Selenskyj sagt, der Mangel an Patriot-Raketen „könnte nicht schlimmer sein“

Der Mangel an Patriot-Raketen in der Ukraine könnte nicht schlimmer sein, als er bereits ist, sagte Wolodymyr Selenskyj, während US-Vizepräsident JD Vance die Beendigung der Hilfe für die Ukraine als „eine der stolzesten“ Errungenschaften der Trump-Regierung bezeichnete.

Die Ukraine stehe vor einem kritischen Mangel an Patriot-Flugabwehrraketen, sagte der ukrainische Präsident Wolodymyr Selenskyj bei seinem Besuch in Deutschland und räumte ein, dass es so schlimm sei, wie es nur geht.

„Die Situation ist so defizitär, es könnte nicht schlimmer sein“, sagte Selenskyj am Dienstag im ZDF.

Er räumte auch ein, dass der Krieg im Nahen Osten Auswirkungen auf die Ukraine habe und die Chancen Kiews auf Militärhilfe schmälere.

Patriot-Raketen sind für die Ukraine von entscheidender Bedeutung. Sie werden nur in den USA hergestellt und sind nach wie vor die mit Abstand beste Verteidigung, die die Ukraine derzeit gegen russische ballistische Raketen hat.

Kiew versucht, eine eigene, im Inland hergestellte antiballistische Luftverteidigung zu entwickeln. Der ukrainische Waffenproduzent Fire Point sagte kürzlich, er arbeite an einem eigenen System und wolle es bis zum nächsten Jahr fertig haben. Das Unternehmen strebt eine Zusammenarbeit mit europäischen Partnern in den Bereichen Radar, Zielerfassung und Kommunikation an.

Anfang dieser Woche sagte Selenskyj, dass das im Inland hergestellte Antiballistiksystem für das Land von höchster strategischer Priorität sei.

„Die unbedingte Aufgabe ist unsere eigene Luftverteidigung, die in der Lage sein wird, die Ballistik zu bekämpfen“, erklärte er.

Vorerst ist die Ukraine jedoch weiterhin auf westliche Versorgung und die in den USA hergestellten Raketenabwehrraketen angewiesen.

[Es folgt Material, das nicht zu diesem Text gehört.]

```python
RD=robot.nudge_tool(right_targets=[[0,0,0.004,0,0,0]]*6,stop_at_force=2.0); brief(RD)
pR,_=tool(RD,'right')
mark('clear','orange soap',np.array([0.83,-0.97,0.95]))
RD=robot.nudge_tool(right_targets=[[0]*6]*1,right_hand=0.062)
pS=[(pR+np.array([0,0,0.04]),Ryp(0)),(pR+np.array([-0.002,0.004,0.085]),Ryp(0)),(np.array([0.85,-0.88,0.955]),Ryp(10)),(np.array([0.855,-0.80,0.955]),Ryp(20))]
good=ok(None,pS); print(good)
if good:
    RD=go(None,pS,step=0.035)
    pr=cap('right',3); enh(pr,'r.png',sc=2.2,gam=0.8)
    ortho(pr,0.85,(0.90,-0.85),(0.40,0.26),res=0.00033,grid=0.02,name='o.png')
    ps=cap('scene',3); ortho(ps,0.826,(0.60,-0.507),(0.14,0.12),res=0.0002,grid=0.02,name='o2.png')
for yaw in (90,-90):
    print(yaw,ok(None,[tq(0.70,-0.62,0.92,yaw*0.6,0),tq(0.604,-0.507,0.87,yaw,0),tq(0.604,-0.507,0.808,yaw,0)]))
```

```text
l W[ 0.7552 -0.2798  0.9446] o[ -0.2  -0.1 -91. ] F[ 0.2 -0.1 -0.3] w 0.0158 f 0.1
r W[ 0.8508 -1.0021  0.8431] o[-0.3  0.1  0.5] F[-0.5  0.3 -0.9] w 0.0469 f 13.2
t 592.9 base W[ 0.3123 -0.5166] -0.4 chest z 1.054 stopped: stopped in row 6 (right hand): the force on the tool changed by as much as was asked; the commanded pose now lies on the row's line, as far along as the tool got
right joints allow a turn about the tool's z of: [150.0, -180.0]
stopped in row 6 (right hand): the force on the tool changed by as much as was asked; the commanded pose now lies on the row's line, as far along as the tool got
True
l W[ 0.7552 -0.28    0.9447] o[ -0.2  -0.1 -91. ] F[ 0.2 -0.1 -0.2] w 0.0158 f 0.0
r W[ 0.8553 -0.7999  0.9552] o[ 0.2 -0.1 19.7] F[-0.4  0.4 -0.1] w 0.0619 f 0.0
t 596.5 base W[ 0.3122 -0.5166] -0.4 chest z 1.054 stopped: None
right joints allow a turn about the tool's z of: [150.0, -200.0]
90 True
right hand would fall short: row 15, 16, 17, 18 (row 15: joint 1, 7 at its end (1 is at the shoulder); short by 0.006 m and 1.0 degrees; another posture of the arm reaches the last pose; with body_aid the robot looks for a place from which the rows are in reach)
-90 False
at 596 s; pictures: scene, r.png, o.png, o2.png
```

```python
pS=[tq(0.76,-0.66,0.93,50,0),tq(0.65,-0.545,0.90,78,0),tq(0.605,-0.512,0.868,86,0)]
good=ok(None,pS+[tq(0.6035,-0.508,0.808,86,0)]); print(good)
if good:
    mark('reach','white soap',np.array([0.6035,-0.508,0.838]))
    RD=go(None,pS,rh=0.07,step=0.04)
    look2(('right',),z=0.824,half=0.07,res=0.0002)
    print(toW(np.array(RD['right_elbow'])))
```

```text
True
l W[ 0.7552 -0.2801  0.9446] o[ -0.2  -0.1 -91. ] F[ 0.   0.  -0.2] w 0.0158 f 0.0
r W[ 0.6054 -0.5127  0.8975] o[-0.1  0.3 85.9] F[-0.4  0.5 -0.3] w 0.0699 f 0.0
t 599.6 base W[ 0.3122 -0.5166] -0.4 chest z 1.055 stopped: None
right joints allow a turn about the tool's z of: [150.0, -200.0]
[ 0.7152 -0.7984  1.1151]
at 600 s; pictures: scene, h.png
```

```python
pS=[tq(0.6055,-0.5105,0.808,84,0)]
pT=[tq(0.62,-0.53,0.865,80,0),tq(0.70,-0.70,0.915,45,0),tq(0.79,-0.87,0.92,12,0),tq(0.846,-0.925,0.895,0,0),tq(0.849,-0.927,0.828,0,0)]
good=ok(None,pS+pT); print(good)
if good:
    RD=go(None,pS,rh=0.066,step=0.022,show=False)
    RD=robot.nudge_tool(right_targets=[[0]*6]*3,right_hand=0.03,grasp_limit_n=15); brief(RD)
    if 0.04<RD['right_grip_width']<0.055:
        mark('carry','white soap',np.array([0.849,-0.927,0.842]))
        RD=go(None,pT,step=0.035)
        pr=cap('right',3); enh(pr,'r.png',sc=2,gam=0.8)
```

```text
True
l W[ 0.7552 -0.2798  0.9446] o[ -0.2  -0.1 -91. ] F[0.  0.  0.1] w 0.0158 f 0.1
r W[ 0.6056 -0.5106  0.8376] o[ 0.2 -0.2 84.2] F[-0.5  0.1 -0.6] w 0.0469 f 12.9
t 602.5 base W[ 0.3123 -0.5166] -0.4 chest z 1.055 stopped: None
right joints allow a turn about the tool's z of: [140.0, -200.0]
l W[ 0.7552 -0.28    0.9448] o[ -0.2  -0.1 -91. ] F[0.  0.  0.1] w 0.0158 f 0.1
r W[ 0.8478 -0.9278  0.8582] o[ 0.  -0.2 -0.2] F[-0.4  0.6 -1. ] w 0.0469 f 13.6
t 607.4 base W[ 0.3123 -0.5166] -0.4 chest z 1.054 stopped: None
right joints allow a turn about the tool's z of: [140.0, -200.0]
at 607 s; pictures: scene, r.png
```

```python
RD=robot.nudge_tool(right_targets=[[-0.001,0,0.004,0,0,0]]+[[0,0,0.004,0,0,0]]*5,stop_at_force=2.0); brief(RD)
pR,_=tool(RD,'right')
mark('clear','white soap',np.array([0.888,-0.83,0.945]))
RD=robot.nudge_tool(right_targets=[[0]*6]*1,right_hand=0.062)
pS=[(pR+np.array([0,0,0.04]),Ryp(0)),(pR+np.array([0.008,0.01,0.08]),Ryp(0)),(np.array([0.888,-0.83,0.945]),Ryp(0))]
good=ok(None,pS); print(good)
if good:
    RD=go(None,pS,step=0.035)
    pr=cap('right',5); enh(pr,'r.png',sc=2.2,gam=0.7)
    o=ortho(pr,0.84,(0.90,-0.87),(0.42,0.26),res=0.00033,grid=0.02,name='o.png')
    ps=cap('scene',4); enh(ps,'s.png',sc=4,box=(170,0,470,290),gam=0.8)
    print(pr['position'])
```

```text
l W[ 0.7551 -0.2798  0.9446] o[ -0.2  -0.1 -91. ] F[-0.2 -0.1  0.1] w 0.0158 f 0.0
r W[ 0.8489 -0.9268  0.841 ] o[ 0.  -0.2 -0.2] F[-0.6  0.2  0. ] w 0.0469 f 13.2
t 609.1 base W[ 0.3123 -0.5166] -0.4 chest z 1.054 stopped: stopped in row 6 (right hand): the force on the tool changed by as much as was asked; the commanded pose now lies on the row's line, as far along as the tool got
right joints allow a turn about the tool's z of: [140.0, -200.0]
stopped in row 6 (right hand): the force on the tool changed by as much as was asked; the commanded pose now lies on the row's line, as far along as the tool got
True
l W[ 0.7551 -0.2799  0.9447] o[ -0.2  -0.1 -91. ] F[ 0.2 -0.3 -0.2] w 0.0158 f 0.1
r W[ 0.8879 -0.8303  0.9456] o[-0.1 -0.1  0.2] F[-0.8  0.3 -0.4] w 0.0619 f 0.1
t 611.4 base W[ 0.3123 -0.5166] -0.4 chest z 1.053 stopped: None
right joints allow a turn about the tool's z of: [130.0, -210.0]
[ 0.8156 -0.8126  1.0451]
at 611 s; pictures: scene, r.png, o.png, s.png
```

Europäische Partner stellten der Ukraine im Jahr 2025 den größten Teil der Militärhilfe zur Verfügung, einschließlich des Kaufs kritischer Patriot-Abfangjäger und anderer in den USA hergestellter Waffen.

Bei einer Turning Point USA-Veranstaltung am Dienstag in Athens, Georgia, sagte US-Vizepräsident JD Vance, er sei stolz darauf, dass Washington angesichts des umfassenden Krieges Russlands die Finanzierung der Ukraine eingestellt habe.

„Und das glaube ich natürlich immer noch, und es ist eines der Dinge, auf die ich in dieser Regierung am stolzesten bin: Wir haben Europa gesagt, dass man Waffen kaufen kann, wenn man will, aber die Vereinigten Staaten kaufen keine Waffen mehr und schicken sie in die Ukraine“, sagte Vance.

Die Nummer zwei im Weißen Haus gehörte innerhalb der Trump-Regierung zu den lautstärksten Kritikern der Unterstützung der Ukraine.